No soy especialista en temas internacionales, lo aclaro. Apenas un apasionado por la historia que sigue los temas internacionales desde hace mucho.
Desde ese lugar, no puedo pasar por alto la liviandad de la cobertura de los atentados en París, que se presentan como si hubieran sido causados por un fenómeno tan natural como inevitable, por un terremoto o un tsunami inoportuno. Es decir, no importan las causas, sólo se habla de los efectos. Obviamente que lo importante son las vidas humanas que se perdieron; quién en su sano juicio lo pondría en duda. Sin embargo, la flagrante criminalidad de los atentados no puede soslayar una lectura más profunda, preguntarse por qué pasan –y seguirán pasando- estas horribilidades.
Entonces, emergería con incómoda percepción, el reparto de responsabilidades. No la de los autores materiales, que bien muertos están, si es que lo están. No vale la pena ocuparse de ellos, ni siquiera de los autores intelectuales, cuya detección merecería una pesquisa más inteligente de la que pueden realizar los servicios de inteligencia de los países –según ellos- del Primer Mundo, que tienen que esperar el comunicado de los asesinos para saber quién fue.

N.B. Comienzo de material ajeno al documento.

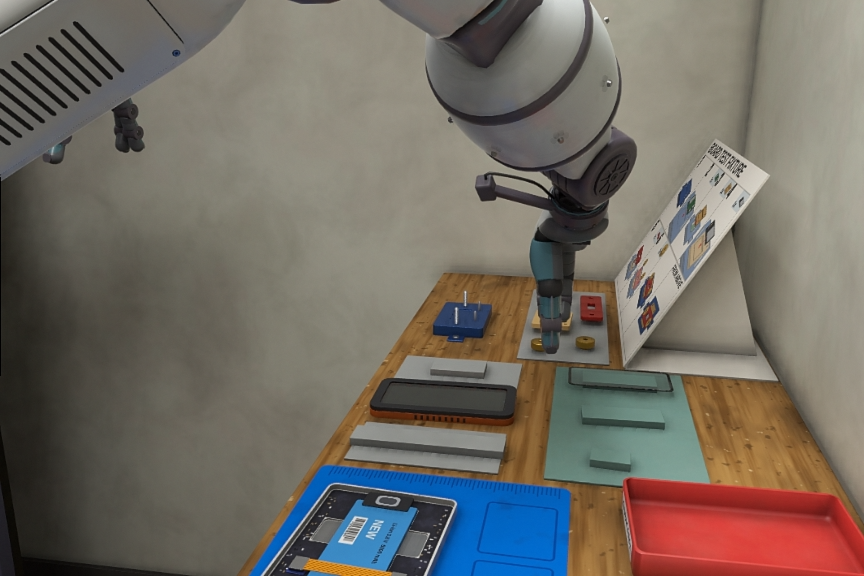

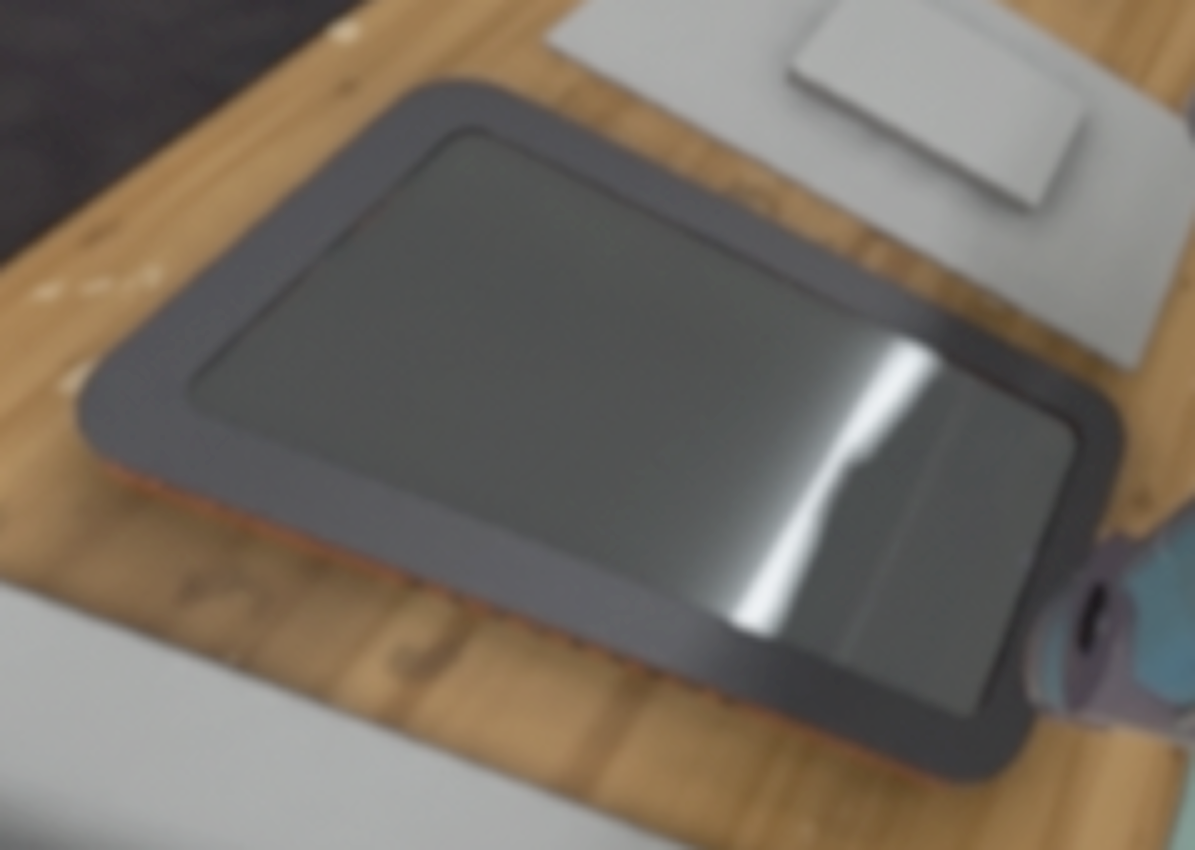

Estas calamidades son consecuencia de un Orden Mundial concebido y sacralizado por las grandes potencias, empezando por los Estados Unidos, el gran diseñador de un “equilibrio” a la medida de sus intereses, en desmedro de lo que no encaja en su particular visión, sean regiones, etnias, culturas, religiones o cuestiones tan pedestres como el petróleo.

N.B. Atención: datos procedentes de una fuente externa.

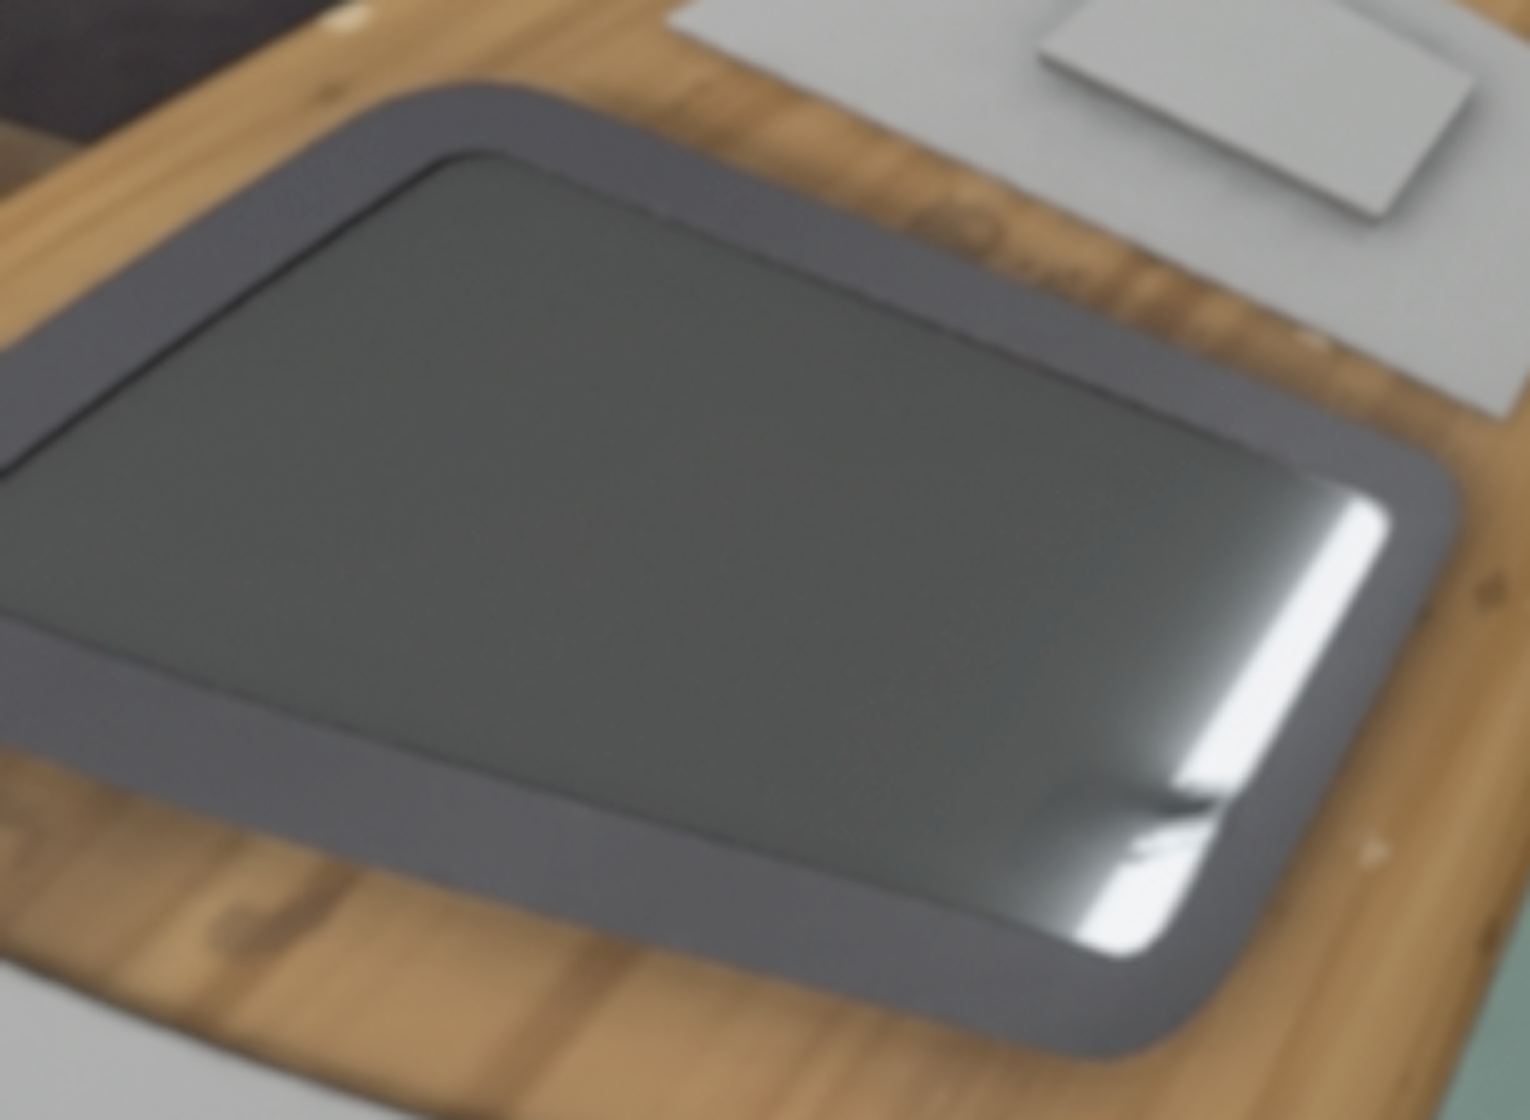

Occidente en general, y Estados Unidos en particular, son, en buena medida, responsables de estos baños de sangre cometidos por asesinos circunstanciales. O acaso nos olvidamos de la criminalidad de la guerra de Vietnam, la Guerra del Golfo, el desalojo violento de Sadam Husseim, y tantas otras tropelías primermundistas, sin olvidar la innecesaria Hiroshima. A Sadam lo conocí personalmente en 1988, en un congreso mundial por la paz, cuando en plena guerra con Irán era bancado por los americanos, me consta. A Osama Bin Laden lo inventó la CIA, para insertarlo en el conflicto de Afganistán contra Rusia; después se le fue de las manos.
No se puede soslayar la responsabilidad de Estados Unidos y Europa en las acciones y decisiones que crean el caldo de cultivo para el abominable terrorismo fundamentalista y terminan en tragedias. Con Muamar al Gadafi –muy lejos de pretender defenderlo- pasó algo parecido: suprimido, Libia quedó a la deriva y dejó de ser una barrera de contención a la locura fundamentalista. Algo parecido pasó después en Siria.
En los aeropuertos internacionales, a los perejiles nos revisan hasta los implantes dentales para comprobar si portamos una bomba. Acting puro, justificación de las millonadas que se gastan en esas nimiedades en lugar de asumir que lo que pasa en el mundo es fruto de sus propios errores.
La única reacción sincera fue la del Papa Francisco; la de los líderes de las grandes potencias es oportunista y preanuncia una escalada de violencia que sólo acarreará más violencia en un mundo que ya no es capaz de soportarla.
Simplemente, trato de prevenir que no nos prendamos, al menos no “de una” en admitir y justificar sin reservas todo lo que vendrá, que será mucho y malo. Antes que eso, exijamos una autocrítica y cambio de actitud a quienes son responsables de que – parafraseando al gran Discepolín- “al mundo le falte un tornillo”.
Las víctimas de París se lo merecen.